Ha muerto Giuseppe Bertolucci. En realidad, lo hizo el pasado 16 de junio, pero inexplicablemente no supe nada al respecto hasta hace tan sólo unas horas y, además, a través de uno de esos paseos de flaneur del ciberespacio a los que últimamente me someto con una regularidad tan soberana como la que marca el paso hacia las abluciones matutinas. La muerte de un ser lejano y famoso tiene un componente vagamente siniestro, aunque quizá mucho más el hecho de no enterarse y, para colmo, no disponer de ningún dato remoto que te permita aclarar qué diablos hiciste ese día y en qué infiernos, sobre todo, anduviste metido.

Esa inconsciencia pantanosa, a todas luces fatal para un periodista, recuerda a ese reino de los nueve años en los que la tarde se agotaba medio leyendo a Salgari o a Stevenson y jugando con las pinzas de la ropa, sin ningún tipo de vistazo al exterior, ni siquiera en forma de visita. Teóricamente resulta inadmisible, pero ocurre con frecuencia que mientras hundimos la nariz en nuestros propios asuntos no dejan de suceder cosas por todas partes, lo que lleva a una confusión tan mayúscula que retroactivamente uno no acierta a saber muy bien, en este caso, si lo que ha olvidado es al bueno de Giuseppe Bertolucci o el conjunto del 16 de junio, con su trozo de muerte incluida.

El apaño del hombre con el tiempo no tiene nada de festivo: los días parecen derramarse en un vacío cotidiano que los despluma desvergonzadamente en su tránsito hacia el futuro; de muchas de las semanas de nuestras vidas, especialmente las de mayor regusto siamés, únicamente queda una brizna, un gazapo, un olor trastabillado y, para más señas, dispuesto a extinguirse. Eso y las páginas amarillas de los periódicos, sobre todo, en temas como la muerte. Desde que el mundo se arrojó a las ciudades y se complicaron las fórmulas de estilo, ya no existe más heraldo de Tánatos que la prensa; nadie, por mucho que te quiera, te envía mensajes de texto para avisarte del fallecimiento de un director de cine, ni siquiera con la coda del abrazo y el emoticón insufrible de la coma y los dos puntos.

Por un lado, por tanto, está el olvido, y por otro, la simultaneidad sombría entre el ciclo del cosmos y el que regula nuestros ataques de melancolía. Cuando murió Tarkovski, por seguir con el cine, el universo seguía expandiéndose y yo no me enteré nuevamente de nada de ninguno de estos dos acontecimientos, probablemente ocupado en rezar en pijama para que Futre le rompiera la cintura de una vez por todas a Paco Buyo.
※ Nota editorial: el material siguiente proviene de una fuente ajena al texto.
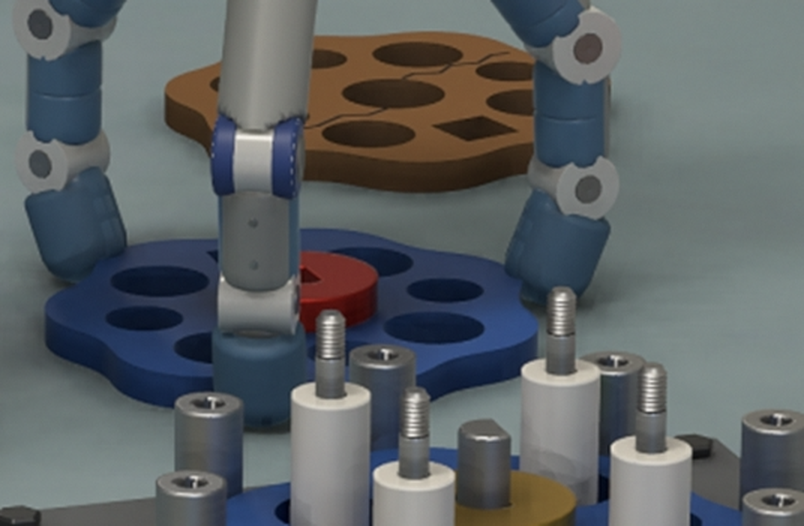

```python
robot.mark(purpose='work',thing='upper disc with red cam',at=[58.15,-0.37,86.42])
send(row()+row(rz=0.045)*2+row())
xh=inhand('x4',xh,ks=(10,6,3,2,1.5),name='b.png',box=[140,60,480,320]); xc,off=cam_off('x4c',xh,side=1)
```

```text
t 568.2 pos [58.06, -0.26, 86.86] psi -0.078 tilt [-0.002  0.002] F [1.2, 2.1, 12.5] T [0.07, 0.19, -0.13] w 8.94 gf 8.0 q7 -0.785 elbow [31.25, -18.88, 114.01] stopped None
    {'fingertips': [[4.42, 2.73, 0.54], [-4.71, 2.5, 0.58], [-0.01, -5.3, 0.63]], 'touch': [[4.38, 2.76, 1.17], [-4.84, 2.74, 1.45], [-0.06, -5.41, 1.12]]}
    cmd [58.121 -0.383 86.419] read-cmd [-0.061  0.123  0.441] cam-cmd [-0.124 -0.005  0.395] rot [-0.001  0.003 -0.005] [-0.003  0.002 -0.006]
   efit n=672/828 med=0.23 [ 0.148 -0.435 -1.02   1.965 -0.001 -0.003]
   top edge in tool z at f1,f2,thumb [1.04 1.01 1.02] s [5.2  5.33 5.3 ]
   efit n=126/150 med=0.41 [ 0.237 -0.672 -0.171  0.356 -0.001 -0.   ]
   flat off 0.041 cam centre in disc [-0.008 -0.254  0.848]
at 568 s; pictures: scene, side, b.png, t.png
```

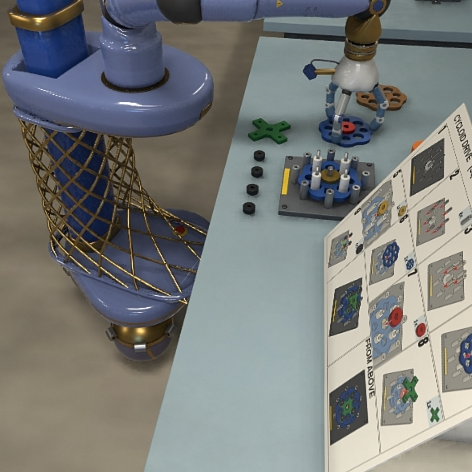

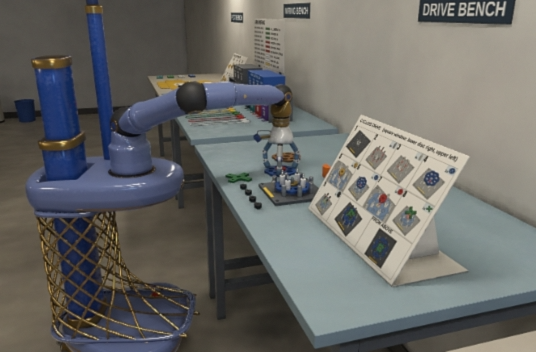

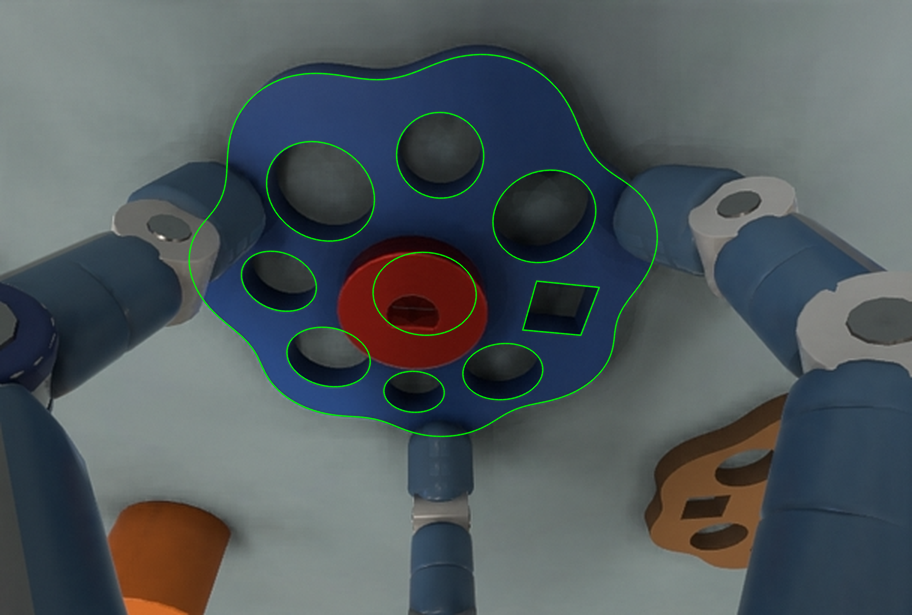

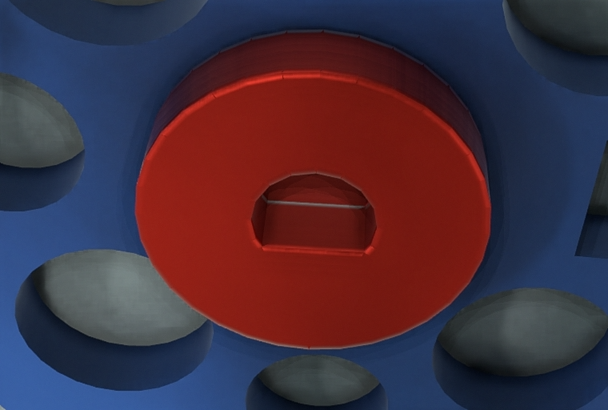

Leo que el 22 de diciembre-lotería-coincide con la fecha de la muerte de Samuel Beckett; seguramente en el mismo minuto en el que el escritor irlandés se preparaba para su última partida alguien estaba brindando con espumoso en Cataluña. Huidas, nacimientos, insignificancias superpuestas. Al final todo se olvida y es espeluznante. Las muertes de los desahuciados flotarán como mariposas negras sobre la conciencia de este tiempo, más allá de Rajoy, de Rubalcaba, de la propia economía.